Après l’Iran, le Golfe du Mexique et les marchés pétroliers, le spectre du risque se concentre également sur l’Europe qui, d’un point de vue économique et financier, constitue finalement l’une des zones les plus risquées de la planète. En effet, comme nous l’expliquions la semaine dernière, l’Europe de l’Est est sur le point de devenir le « subprime » de l’Europe occidentale, c’est-à-dire une bulle de dettes qui prendra des années à être résolues.

Parallèlement, si l’essentiel du « ménage » a été réalisé dans les banques américaines, qui commencent d’ailleurs à rembourser les avances accordées par l’Etat au plus fort de la crise, les banques européennes restent particulièrement fragiles et représentent par là même un quatrième risque. Tout d’abord, parce que toute la lumière n’a pas encore été faite sur l’état de leurs créances douteuses et que, ce faisant, certains cadavres pourraient sortir de leurs placards dans les prochaines semaines. Ensuite et surtout, si, après avoir déjà dû avaler les couleuvres du krach internet, de la crise des subprime et de la crise financière de la fin 2008-début 2009, les banques européennes doivent encore subir les affres d’une défaillance partielle de l’Europe de l’Est, il ne restera plus très cher de leur peau…

C’est dans ce cadre que s’insère le cinquième risque, à savoir la politique de la BCE. En effet, à l’image de son resserrement monétaire mené en juillet 2008 en pleine récession ou encore de son refus actuel de baisser son taux refi au niveau des taux de base des ses consœurs du monde développé, la BCE pourrait bien nous gratifier d’une de ses surprises de mauvais goût. A savoir, adopter un discours plus restrictif, voire augmenter son taux refi dans le sillage de l’inévitable reflation des prochains mois liée au rebond technique des cours des matières premières. Si tel est le cas, l’euro flambera de nouveau, étouffant dans l’œuf la petite reprise qui se dessine dans la zone euro pour la fin 2009.

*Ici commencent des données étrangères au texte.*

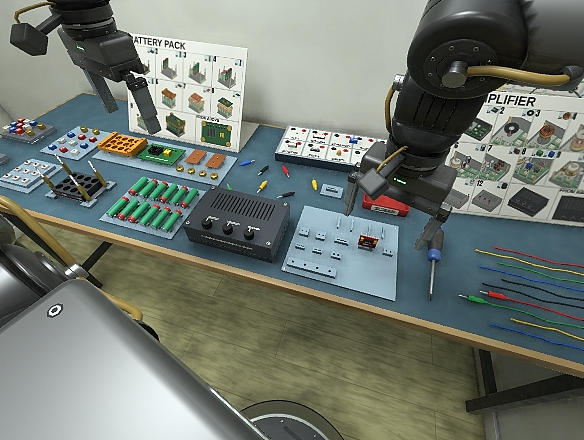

C’est alors que pourra se matérialiser un sixième risque, en l’occurrence l’explosion de la zone euro. Car il est clair qu’étant déjà au bord de la crise sociale, des pays tels que la Grèce, l’Espagne, le Portugal, voire l’Italie ne pourront pas supporter une nouvelle appréciation de la devise eurolandaise et pourront alors être obligés de sortir de la zone euro pour éviter un marasme sociétal. Ils retrouveront alors une devise en phase avec leurs fondamentaux économiques, c’est-à-dire dépréciée d’environ 50 % et rembourseront leur dette publique en monnaie de singe.

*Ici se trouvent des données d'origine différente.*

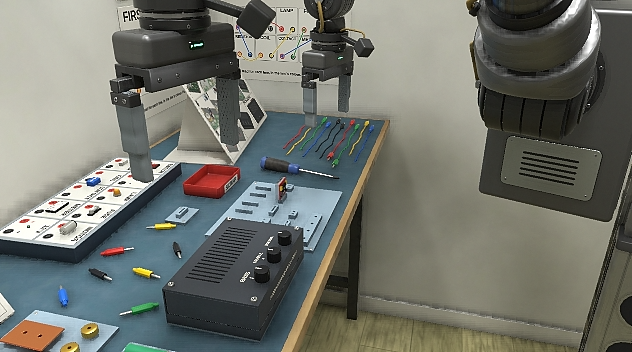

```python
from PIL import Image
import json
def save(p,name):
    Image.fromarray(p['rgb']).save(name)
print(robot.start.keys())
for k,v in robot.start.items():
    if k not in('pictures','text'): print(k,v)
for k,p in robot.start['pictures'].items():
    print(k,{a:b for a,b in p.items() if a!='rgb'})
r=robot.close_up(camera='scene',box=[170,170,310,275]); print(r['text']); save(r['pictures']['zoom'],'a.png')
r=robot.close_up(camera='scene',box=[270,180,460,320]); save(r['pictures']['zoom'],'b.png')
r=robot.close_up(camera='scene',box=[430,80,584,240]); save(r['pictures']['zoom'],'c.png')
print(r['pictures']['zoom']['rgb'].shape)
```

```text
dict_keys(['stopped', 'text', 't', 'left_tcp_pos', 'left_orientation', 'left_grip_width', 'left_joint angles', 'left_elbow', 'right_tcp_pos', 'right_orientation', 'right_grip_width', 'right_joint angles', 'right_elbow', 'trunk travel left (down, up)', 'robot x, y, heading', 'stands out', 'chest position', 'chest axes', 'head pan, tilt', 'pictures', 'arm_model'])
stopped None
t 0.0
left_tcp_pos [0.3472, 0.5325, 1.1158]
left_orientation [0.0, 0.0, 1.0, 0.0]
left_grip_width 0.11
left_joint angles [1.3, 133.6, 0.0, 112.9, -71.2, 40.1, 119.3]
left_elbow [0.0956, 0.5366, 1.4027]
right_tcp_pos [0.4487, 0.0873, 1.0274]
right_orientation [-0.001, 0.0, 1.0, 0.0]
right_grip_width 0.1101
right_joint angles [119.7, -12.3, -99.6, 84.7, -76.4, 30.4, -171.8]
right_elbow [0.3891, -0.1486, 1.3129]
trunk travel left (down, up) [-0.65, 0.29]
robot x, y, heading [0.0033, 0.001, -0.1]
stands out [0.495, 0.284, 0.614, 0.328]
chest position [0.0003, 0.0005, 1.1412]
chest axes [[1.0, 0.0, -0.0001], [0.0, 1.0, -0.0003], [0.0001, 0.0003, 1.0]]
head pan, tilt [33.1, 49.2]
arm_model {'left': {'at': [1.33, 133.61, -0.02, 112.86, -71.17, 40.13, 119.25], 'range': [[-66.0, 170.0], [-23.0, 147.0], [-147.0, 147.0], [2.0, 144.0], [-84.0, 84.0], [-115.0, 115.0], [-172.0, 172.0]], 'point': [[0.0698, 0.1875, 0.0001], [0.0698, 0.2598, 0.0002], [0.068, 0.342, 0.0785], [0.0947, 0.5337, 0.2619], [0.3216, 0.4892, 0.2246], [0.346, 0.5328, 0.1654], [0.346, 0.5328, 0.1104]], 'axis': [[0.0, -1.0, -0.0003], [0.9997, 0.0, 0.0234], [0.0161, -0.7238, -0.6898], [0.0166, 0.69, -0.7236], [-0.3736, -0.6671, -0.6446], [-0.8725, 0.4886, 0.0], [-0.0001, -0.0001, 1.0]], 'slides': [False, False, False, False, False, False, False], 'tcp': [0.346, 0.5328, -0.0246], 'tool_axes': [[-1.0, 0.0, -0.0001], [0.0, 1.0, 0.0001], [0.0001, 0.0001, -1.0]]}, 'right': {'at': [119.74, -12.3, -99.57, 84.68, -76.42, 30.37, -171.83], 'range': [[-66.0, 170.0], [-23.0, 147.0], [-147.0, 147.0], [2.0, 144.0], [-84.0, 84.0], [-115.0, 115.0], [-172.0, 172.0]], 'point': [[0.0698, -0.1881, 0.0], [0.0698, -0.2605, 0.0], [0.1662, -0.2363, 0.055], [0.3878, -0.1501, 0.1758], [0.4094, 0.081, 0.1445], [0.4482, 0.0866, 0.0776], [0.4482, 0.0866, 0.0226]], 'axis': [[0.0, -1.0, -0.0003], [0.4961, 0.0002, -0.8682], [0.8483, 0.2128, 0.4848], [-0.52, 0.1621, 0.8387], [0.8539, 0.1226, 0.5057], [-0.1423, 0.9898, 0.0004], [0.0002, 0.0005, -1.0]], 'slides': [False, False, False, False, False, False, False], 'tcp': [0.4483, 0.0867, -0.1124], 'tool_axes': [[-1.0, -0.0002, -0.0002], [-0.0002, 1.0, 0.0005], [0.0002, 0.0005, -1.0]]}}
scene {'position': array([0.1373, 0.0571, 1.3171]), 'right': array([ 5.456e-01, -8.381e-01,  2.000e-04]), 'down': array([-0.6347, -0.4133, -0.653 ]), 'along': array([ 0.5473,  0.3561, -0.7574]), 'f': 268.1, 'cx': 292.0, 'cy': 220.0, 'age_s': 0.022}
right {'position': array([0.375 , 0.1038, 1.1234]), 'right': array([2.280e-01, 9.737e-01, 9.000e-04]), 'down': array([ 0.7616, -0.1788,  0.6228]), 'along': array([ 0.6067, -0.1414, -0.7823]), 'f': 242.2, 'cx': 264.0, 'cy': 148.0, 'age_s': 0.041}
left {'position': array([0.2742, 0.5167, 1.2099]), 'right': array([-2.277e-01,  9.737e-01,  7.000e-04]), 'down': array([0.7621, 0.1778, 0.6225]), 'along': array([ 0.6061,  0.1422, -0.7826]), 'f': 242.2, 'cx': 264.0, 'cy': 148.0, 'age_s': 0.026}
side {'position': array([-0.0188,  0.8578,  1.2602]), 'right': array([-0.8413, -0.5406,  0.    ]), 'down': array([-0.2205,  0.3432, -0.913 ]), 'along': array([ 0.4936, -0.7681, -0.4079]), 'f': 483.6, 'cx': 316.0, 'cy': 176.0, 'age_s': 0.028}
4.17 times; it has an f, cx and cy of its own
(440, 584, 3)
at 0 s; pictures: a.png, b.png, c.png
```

C’est d’ailleurs là que réside le septième et dernier risque, à savoir l’augmentation insupportable des dettes publiques inefficaces, c’est-à-dire des dettes qui ne produiront pas assez de croissance économique pour combler leurs coûts. Or, cela est malheureusement le cas dans la grande majorité des pays de la zone euro qui sont, au surplus, confrontés à des difficultés croissantes pour assurer le financement de leur retraite par répartition, France et Allemagne en tête. Autrement dit, alors que les Etats-Unis, la Chine et l’Inde seront en train de se répartir le nouveau gâteau de la croissance mondiale, la zone euro risque de devoir recoller les morceaux d’un « modèle » économico-social extrêmement coûteux qui ne sait plus générer une croissance forte et durable.

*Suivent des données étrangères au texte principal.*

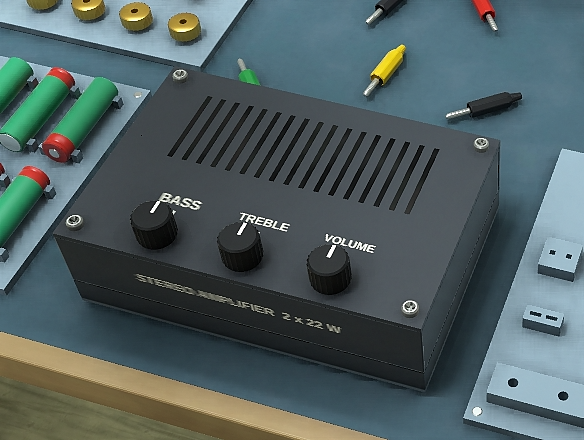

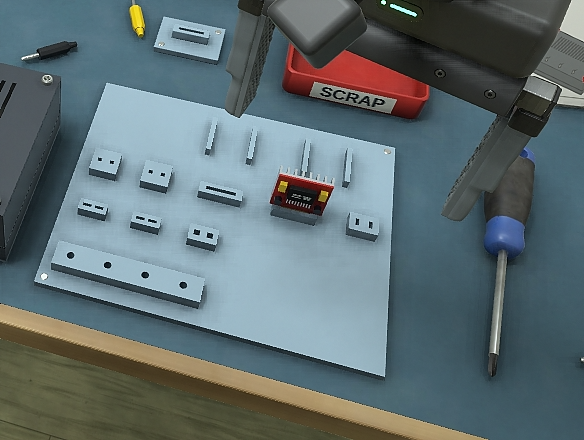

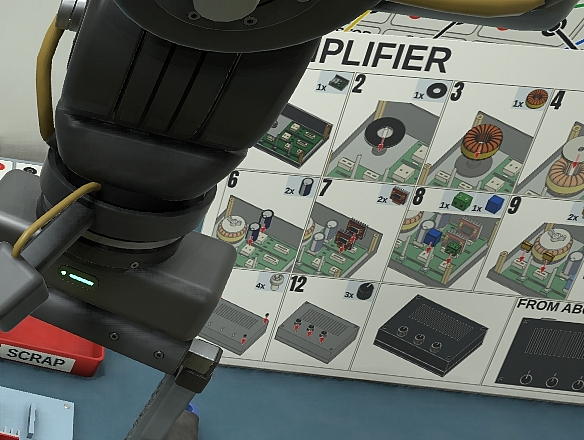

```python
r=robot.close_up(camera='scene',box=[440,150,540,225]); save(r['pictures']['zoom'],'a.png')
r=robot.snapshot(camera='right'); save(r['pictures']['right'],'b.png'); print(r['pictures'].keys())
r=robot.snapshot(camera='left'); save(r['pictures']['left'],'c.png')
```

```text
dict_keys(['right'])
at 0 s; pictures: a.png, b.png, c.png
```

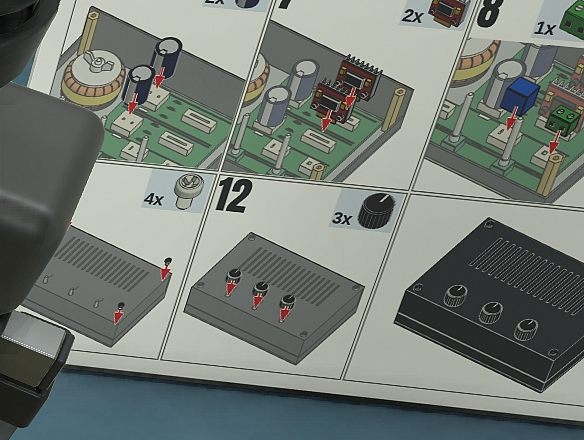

Que les Cassandres et les Bearish soient donc rassurés, ils ont encore pas mal de grains à moudre, surtout s’ils sont européens. En revanche, ne l’oublions pas, à force de subir des crises à tout bout de champ, les acteurs économiques et financiers européens sont devenus aguerris. La preuve frappante de cette adaptation réside notamment dans la résistance des entreprises françaises face à la crise. Et pour cause : cela fait trente ans qu’elles doivent affronter au quotidien toute une série de rigidités fiscales et réglementaires, de contrariétés et de freins en tous genres, sans parler d’une croissance toujours plus molle. Même si nous ne sommes pas des adeptes de Nietzsche, ce dernier synthétisait parfaitement ce comportement en rappelant que « tout ce qui ne nous tue pas, nous rend plus fort ». Alors n’ayons pas peur des risques, sachons simplement les identifier pour mieux les affronter.